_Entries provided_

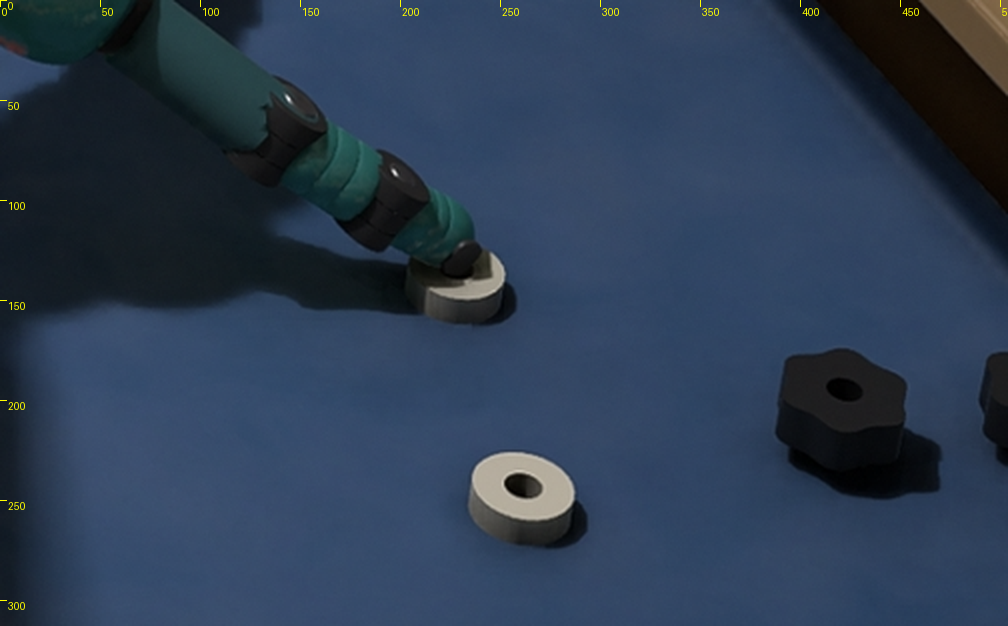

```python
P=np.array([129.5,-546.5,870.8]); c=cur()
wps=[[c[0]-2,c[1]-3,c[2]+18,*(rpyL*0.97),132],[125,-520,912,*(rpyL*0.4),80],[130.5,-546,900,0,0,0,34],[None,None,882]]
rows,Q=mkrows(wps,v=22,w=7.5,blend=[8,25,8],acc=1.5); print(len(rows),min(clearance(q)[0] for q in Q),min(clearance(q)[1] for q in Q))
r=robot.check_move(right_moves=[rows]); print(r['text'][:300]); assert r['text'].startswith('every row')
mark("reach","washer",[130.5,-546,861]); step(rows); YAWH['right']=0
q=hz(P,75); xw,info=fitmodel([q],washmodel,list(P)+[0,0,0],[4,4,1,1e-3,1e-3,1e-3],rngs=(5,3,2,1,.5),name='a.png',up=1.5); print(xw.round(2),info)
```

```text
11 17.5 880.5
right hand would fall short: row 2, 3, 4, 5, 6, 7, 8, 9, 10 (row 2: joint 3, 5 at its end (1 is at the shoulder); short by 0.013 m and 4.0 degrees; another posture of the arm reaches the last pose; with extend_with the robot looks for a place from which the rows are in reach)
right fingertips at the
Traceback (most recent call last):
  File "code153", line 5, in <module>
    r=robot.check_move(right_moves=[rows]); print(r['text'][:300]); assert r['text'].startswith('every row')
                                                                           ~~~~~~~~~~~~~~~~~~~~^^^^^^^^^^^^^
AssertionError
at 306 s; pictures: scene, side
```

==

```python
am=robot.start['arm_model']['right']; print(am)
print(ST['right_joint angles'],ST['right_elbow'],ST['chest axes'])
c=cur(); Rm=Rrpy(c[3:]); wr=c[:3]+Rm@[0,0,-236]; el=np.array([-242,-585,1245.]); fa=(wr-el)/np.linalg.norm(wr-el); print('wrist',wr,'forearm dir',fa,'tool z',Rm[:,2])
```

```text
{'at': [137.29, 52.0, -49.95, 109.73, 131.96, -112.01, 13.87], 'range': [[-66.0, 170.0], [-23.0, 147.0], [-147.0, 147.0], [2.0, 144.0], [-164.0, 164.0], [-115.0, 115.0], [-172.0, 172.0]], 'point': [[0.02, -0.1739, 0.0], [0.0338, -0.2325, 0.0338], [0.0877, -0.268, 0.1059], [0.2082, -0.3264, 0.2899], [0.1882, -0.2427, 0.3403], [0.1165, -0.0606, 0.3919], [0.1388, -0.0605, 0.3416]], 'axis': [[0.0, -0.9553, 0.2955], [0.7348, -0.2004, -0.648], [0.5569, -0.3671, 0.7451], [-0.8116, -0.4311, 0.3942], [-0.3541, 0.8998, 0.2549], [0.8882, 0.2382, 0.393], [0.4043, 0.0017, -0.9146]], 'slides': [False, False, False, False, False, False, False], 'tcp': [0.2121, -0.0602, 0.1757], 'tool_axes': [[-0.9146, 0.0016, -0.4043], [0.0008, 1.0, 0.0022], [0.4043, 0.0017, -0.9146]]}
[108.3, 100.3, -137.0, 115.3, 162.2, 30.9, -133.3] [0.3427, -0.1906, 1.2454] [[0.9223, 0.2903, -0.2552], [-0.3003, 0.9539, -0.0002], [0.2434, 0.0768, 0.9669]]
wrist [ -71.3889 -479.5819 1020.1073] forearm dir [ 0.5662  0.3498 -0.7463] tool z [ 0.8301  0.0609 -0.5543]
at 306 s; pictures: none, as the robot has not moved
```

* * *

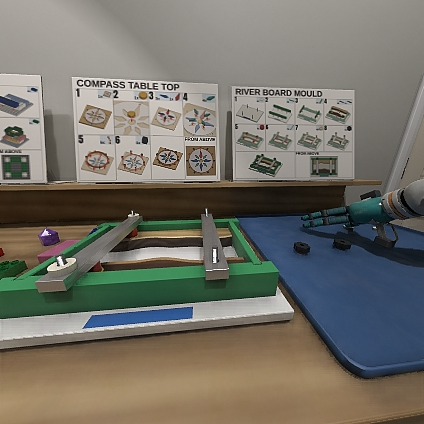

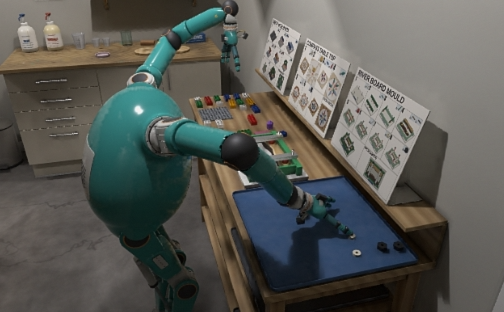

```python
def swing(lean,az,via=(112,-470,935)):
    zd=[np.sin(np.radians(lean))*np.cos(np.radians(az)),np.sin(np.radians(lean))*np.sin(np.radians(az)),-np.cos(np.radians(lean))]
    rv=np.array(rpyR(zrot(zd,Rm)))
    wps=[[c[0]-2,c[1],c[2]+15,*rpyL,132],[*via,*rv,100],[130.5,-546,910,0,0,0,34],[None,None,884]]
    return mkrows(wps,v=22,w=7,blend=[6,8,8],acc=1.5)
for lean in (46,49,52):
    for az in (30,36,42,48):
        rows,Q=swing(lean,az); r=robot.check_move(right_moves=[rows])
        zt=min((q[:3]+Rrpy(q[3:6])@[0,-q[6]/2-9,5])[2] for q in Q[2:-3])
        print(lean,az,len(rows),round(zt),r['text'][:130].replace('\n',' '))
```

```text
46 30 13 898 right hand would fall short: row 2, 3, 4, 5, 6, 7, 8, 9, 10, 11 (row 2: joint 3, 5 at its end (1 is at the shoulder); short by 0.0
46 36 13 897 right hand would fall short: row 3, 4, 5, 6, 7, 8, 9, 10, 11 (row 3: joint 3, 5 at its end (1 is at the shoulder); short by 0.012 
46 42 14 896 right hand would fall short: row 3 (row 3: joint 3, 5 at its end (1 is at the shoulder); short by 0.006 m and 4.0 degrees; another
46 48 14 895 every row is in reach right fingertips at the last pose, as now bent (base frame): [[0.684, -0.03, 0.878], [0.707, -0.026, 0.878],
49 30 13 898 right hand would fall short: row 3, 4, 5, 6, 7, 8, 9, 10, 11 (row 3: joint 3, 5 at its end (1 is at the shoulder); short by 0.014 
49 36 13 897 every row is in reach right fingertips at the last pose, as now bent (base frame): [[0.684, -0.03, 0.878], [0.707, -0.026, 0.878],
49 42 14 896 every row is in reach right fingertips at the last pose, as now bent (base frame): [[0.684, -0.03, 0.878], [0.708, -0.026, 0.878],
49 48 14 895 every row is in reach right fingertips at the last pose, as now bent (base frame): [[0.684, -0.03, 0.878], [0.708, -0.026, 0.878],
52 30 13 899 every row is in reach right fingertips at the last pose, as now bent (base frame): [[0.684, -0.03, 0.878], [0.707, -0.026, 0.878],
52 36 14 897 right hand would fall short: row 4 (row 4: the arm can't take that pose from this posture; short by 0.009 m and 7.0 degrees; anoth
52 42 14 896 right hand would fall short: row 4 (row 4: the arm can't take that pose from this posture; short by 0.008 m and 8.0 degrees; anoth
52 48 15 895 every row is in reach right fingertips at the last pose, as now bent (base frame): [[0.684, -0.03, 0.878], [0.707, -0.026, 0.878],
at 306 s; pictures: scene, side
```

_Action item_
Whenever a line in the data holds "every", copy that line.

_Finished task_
r=robot.check_move(right_moves=[rows]); print(r['text'][:300]); assert r['text'].startswith('every row')
    r=robot.check_move(right_moves=[rows]); print(r['text'][:300]); assert r['text'].startswith('every row')
46 48 14 895 every row is in reach right fingertips at the last pose, as now bent (base frame): [[0.684, -0.03, 0.878], [0.707, -0.026, 0.878],
49 36 13 897 every row is in reach right fingertips at the last pose, as now bent (base frame): [[0.684, -0.03, 0.878], [0.707, -0.026, 0.878],
49 42 14 896 every row is in reach right fingertips at the last pose, as now bent (base frame): [[0.684, -0.03, 0.878], [0.708, -0.026, 0.878],
49 48 14 895 every row is in reach right fingertips at the last pose, as now bent (base frame): [[0.684, -0.03, 0.878], [0.708, -0.026, 0.878],
52 30 13 899 every row is in reach right fingertips at the last pose, as now bent (base frame): [[0.684, -0.03, 0.878], [0.707, -0.026, 0.878],
52 48 15 895 every row is in reach right fingertips at the last pose, as now bent (base frame): [[0.684, -0.03, 0.878], [0.707, -0.026, 0.878],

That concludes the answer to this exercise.